My last few workplaces were either not git, or relied on git pull w/o rebase. My current workplace has rebase as part of their flow, and I find that, like, 60% of my PRs require force push, which bothers me greatly. Everyone else just shrugs and considers it part of business, but I know what I WANT to do should be nicely aligned and not encounter that problem.

Unfortunately, every explanation I'm like "yes, yes, branching trees, I get it..." and then I'm suddenly in the "...and it says things are different and I don't know why". And because this always happens when I'm trying to get some fix in, I never have the time to study it to figure out what is really happening. It's just "--force and promise myself the next time will be different".




> My current workplace has rebase as part of their flow

Not really sure what that means as rebase can be used in multiple ways, but you might want to try using:

`--force-with-lease` instead of `--force`

> This option allows one to force push without the risk of unintentionally overwriting someone else’s work

https://thoughtbot.com/blog/git-push-force-with-lease


That does sound like they're doing it wrong. Could you give an example?

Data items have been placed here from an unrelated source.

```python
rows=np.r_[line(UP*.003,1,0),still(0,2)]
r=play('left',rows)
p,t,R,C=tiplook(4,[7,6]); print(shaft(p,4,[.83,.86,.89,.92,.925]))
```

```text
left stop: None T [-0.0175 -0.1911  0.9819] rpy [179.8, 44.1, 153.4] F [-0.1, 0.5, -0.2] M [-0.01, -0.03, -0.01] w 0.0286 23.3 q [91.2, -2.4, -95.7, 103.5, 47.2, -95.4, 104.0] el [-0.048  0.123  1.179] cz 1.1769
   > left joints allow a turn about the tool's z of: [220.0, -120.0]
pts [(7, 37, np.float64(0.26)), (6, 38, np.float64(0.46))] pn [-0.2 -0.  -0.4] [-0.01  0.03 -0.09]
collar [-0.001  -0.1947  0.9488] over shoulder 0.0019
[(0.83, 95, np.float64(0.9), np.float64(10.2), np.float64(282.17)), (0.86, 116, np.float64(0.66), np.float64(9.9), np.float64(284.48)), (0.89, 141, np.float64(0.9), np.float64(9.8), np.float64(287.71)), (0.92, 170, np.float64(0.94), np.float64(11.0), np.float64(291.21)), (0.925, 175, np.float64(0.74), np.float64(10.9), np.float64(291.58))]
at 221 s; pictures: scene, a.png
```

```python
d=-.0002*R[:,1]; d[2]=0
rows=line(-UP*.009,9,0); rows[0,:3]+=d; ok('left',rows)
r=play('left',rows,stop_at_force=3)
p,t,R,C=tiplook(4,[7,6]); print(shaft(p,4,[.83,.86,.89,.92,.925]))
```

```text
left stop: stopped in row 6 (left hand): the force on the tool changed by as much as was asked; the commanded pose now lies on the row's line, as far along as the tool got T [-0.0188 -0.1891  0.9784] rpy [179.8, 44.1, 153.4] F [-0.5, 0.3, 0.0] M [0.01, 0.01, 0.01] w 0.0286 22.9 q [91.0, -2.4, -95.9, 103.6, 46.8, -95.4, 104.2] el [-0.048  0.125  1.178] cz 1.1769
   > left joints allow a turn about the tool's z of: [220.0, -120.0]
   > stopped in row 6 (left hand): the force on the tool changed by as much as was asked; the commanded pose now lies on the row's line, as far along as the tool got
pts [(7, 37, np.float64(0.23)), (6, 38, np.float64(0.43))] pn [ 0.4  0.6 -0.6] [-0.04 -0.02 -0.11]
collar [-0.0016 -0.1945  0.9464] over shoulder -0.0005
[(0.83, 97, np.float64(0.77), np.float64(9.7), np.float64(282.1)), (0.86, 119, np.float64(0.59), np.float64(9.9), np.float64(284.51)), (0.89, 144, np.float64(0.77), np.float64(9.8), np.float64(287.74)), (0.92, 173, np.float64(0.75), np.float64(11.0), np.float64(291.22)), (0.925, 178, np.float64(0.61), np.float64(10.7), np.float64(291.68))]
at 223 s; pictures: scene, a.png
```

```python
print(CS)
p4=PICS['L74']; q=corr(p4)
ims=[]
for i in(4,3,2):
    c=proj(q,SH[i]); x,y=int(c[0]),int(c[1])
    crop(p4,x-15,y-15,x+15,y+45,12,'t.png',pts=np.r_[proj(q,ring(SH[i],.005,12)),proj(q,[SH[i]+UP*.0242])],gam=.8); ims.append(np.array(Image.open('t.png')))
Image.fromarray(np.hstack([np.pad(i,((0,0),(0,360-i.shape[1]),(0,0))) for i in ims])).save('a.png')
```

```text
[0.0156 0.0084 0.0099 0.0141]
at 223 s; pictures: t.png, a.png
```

> Could you give an example?

To the degree I understand it, sure:

We have master branch A

I create a feature branch B

Both get updates. Someone will do a rebase of B to the most-recent A and push that. (In my previous workplaces they would have just pulled the most recent A)

Here's where the confusion comes in: If I get the updated B but A has updated again, I cannot pull A nor rebase to A and successfully push the result without forcing. IIRC, on push it complains that my local branch is not up to date, but if I pull it will tell me I am up to date.

At least, that's what I think is the timing - since this involves multiple people I'm uncertain of what exactly occurs and the order, nor why problems are inconsistent. We don't have that many feature branches that have multiple people contributing AND requiring updates from the master branch, but it happens often enough.